We believe J.B. Hunt’s efforts to deny shareholders the opportunity to weigh in on its approach to managing its climate impacts is an abdication of good corporate governance that will be detrimental to shareholders. Withholding votes from the members of this Committee will send an important signal to J.B. Hunt’s Board and Management that it needs to demonstrate, through clear action rather than vague words, how it is aligning its operations with the imperative to reduce GHG emissions.

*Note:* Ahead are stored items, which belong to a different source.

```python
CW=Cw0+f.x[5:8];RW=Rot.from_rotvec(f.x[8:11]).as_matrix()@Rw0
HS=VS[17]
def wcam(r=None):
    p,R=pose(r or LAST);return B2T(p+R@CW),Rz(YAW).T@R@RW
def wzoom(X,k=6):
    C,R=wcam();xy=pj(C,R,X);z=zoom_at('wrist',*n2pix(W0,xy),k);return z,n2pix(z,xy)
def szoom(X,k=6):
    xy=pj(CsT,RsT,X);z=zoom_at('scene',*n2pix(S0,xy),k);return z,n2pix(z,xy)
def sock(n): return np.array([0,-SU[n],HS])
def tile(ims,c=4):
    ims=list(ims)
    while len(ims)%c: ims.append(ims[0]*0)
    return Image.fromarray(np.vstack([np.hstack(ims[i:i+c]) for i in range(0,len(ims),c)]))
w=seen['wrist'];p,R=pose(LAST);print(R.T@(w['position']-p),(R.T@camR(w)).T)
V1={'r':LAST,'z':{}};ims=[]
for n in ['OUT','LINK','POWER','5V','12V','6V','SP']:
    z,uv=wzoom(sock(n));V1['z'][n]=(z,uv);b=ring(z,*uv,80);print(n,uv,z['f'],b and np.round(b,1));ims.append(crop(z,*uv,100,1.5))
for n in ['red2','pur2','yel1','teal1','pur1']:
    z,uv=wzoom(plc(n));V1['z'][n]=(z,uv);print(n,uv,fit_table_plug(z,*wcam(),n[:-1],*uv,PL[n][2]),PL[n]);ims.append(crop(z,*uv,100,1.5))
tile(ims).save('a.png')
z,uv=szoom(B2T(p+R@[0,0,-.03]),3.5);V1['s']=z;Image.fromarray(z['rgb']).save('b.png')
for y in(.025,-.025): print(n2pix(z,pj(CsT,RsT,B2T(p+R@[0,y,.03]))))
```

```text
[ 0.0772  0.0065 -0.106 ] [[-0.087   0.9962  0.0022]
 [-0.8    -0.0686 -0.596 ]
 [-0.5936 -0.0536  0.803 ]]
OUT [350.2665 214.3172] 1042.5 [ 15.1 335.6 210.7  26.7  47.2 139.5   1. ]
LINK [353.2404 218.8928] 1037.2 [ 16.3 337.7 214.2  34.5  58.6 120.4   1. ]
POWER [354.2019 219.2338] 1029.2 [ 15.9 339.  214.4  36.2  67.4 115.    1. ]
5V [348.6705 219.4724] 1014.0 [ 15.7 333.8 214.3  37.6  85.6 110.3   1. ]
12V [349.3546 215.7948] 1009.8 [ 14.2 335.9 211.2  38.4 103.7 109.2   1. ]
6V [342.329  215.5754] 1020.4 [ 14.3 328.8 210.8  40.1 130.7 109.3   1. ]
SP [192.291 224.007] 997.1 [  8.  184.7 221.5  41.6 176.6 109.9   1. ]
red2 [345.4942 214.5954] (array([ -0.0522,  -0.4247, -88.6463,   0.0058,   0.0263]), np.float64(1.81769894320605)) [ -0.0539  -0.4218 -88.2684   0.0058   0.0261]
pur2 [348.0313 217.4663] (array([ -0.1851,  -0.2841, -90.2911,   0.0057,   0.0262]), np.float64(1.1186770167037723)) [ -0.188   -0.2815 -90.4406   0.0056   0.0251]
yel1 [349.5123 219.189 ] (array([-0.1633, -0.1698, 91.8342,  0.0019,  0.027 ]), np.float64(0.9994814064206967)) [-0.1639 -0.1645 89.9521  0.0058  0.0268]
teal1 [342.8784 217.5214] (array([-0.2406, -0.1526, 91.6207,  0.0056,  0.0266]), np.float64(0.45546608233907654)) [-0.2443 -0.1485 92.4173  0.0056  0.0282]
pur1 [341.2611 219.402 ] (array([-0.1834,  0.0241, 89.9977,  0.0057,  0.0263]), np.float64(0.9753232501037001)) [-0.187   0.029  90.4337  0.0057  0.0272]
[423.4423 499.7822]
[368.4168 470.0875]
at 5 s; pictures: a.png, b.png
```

Please contact Allan Pearce at 503-953-8345 or apearce@trilliuminvest.com for additional information.
Allan Pearce
Shareholder Advocate
Trillium Asset Management, LLC.
IMPORTANT NOTICE: The cost of this communication is being borne entirely by Trillium Asset Management, LLC. The foregoing information may be disseminated to shareholders via telephone, U.S. mail, e-mail, certain websites and certain social media venues, and should not be construed as investment advice or as a solicitation of authority to vote your proxy. The cost of disseminating the foregoing information to shareholders is being borne entirely by Trillium. Proxy cards will not be accepted by Trillium. To vote your proxy, please follow the instructions on your proxy card. These written materials may be submitted pursuant to Rule 14a-6(g)(1) promulgated under the Securities Exchange Act of 1934. Submission is not required of this filer under the terms of the Rule, but is made voluntarily in the interest of public disclosure and consideration of these important issues. The reviews expressed are those of the authors and Trillium Asset Management, LLC as of the date referenced and are subject to change at any time based on market or other conditions. These views are not intended to be a forecast of future events or a guarantee of future results. These views may not be relied upon as investment advice. The information provided in this material should not be considered a recommendation to buy or sell any of the securities mentioned. It should not be assumed that investments in such securities have been or will be profitable. To the extent specific securities are mentioned, they have been selected by the authors on an objective basis to illustrate views expressed in the commentary and do not represent all of the securities purchased, sold or recommended for advisory clients. The information contained herein has been prepared from sources believed reliable but is not guaranteed by us as to its timeliness or accuracy, and is not a complete summary or statement of all available data. This piece is for informational purposes and should not be construed as a research report.